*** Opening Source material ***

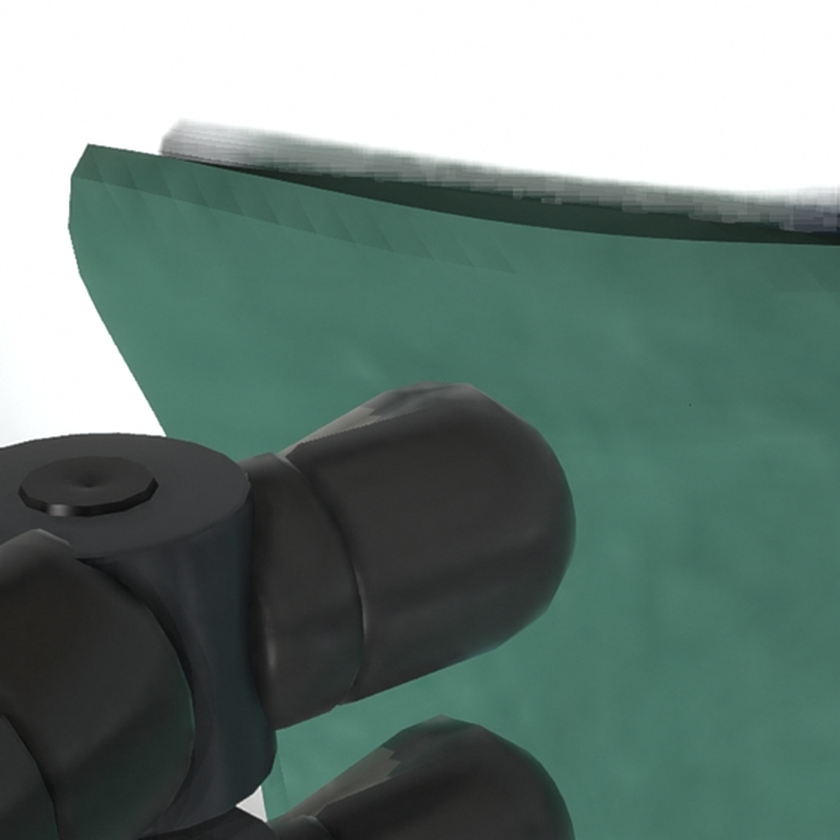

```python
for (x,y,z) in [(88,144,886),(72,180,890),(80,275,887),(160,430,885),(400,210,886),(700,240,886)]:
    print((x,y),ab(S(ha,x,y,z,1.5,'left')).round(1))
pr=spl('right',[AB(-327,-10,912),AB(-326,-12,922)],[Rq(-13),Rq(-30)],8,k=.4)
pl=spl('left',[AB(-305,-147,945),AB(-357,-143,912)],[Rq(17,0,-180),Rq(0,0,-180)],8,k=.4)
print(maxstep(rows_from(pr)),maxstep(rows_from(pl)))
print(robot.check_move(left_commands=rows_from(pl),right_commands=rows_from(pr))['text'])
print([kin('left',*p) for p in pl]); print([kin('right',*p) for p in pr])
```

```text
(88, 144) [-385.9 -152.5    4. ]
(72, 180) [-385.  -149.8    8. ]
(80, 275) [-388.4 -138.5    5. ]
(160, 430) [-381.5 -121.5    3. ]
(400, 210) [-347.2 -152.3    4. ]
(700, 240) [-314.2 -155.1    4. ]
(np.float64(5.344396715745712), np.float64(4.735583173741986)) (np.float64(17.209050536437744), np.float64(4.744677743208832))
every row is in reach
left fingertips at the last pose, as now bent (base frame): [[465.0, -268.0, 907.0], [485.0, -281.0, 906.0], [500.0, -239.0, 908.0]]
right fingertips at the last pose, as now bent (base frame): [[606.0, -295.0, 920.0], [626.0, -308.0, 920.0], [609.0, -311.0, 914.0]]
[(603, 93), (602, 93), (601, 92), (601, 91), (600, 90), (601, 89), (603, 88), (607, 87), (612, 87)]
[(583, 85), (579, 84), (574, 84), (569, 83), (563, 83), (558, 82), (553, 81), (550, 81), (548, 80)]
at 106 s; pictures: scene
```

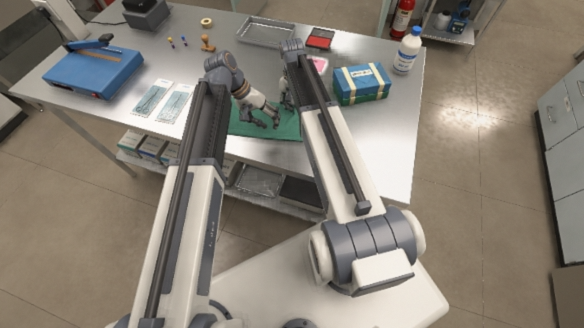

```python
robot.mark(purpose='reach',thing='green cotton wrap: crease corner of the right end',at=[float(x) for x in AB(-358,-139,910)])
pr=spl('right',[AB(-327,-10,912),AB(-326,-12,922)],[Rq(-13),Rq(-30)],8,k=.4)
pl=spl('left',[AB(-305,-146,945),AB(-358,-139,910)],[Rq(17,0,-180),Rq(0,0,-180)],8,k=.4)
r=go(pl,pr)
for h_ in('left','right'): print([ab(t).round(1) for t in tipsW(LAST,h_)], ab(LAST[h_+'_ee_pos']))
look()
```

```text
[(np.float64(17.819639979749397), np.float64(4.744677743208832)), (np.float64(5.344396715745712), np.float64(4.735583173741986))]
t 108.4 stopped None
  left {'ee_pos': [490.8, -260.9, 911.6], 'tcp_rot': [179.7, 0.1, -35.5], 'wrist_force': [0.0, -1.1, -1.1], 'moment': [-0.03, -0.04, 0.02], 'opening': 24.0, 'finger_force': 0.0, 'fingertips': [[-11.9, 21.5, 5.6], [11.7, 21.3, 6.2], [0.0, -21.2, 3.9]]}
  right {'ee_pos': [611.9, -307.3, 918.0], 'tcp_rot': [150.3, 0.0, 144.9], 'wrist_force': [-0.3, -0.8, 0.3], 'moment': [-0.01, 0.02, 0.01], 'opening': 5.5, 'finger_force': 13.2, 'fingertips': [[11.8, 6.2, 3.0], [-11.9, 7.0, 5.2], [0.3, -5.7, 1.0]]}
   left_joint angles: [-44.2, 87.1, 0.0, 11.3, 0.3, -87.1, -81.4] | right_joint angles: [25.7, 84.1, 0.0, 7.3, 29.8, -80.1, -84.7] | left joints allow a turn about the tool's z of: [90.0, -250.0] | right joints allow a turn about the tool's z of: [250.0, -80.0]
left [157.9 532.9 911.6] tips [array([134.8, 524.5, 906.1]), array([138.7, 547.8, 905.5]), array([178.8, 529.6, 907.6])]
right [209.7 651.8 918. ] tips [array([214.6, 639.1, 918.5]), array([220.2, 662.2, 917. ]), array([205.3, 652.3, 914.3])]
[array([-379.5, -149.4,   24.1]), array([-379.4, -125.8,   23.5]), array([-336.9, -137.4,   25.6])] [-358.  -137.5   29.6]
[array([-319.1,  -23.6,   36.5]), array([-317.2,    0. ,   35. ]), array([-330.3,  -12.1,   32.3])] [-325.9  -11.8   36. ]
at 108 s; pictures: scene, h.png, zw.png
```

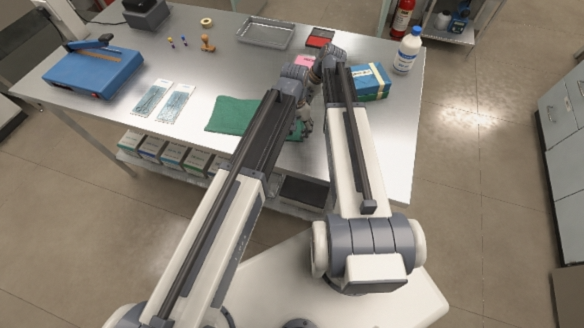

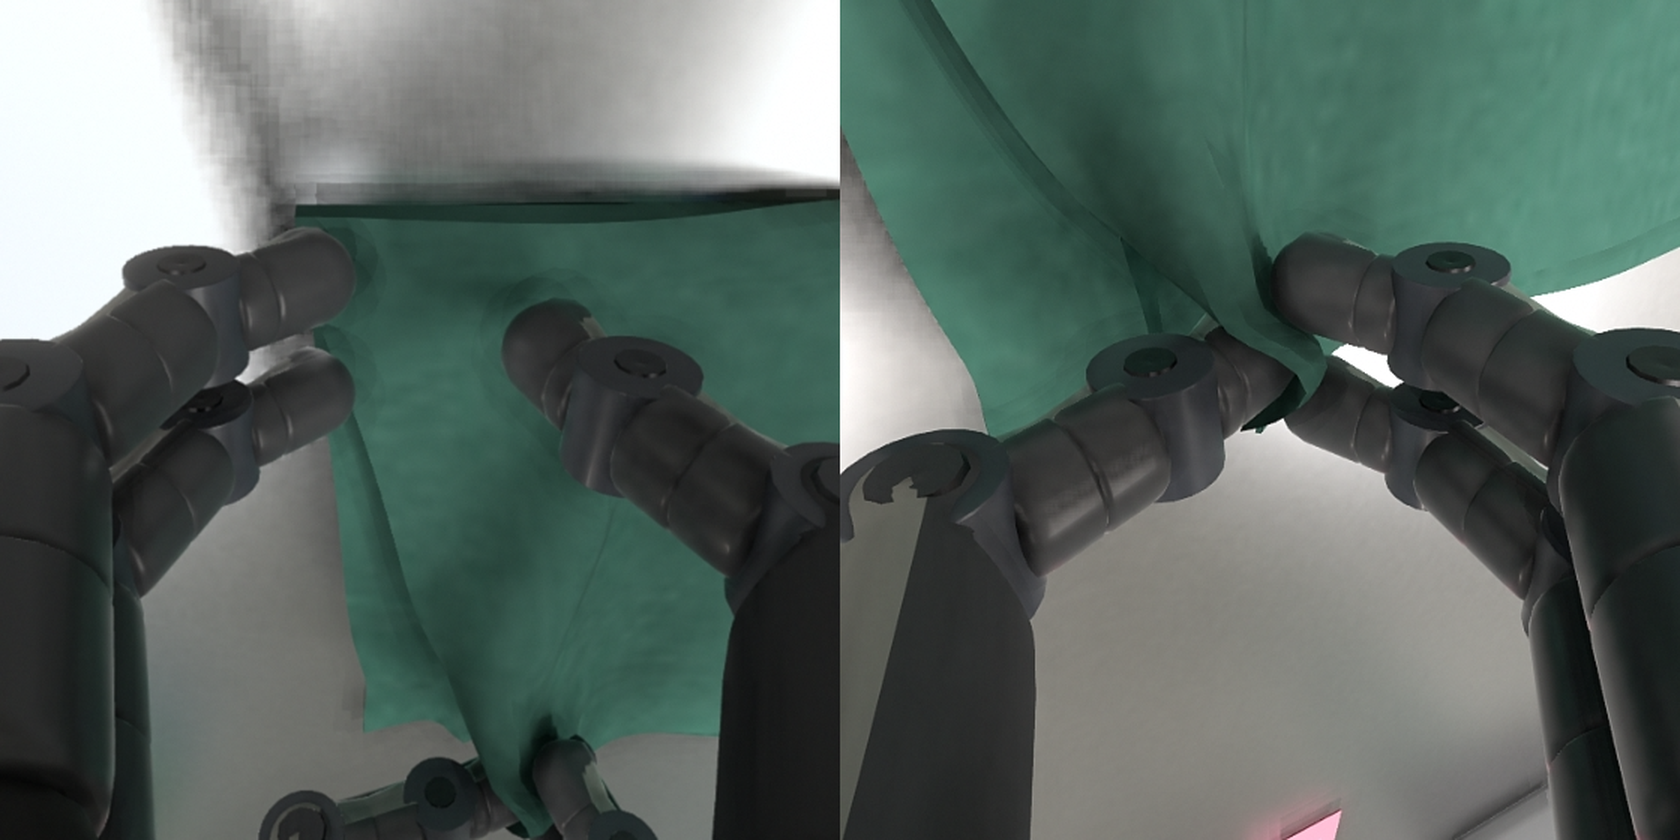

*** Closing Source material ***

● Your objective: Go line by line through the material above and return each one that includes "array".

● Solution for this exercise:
left [157.9 532.9 911.6] tips [array([134.8, 524.5, 906.1]), array([138.7, 547.8, 905.5]), array([178.8, 529.6, 907.6])]
right [209.7 651.8 918. ] tips [array([214.6, 639.1, 918.5]), array([220.2, 662.2, 917. ]), array([205.3, 652.3, 914.3])]
[array([-379.5, -149.4,   24.1]), array([-379.4, -125.8,   23.5]), array([-336.9, -137.4,   25.6])] [-358.  -137.5   29.6]
[array([-319.1,  -23.6,   36.5]), array([-317.2,    0. ,   35. ]), array([-330.3,  -12.1,   32.3])] [-325.9  -11.8   36. ]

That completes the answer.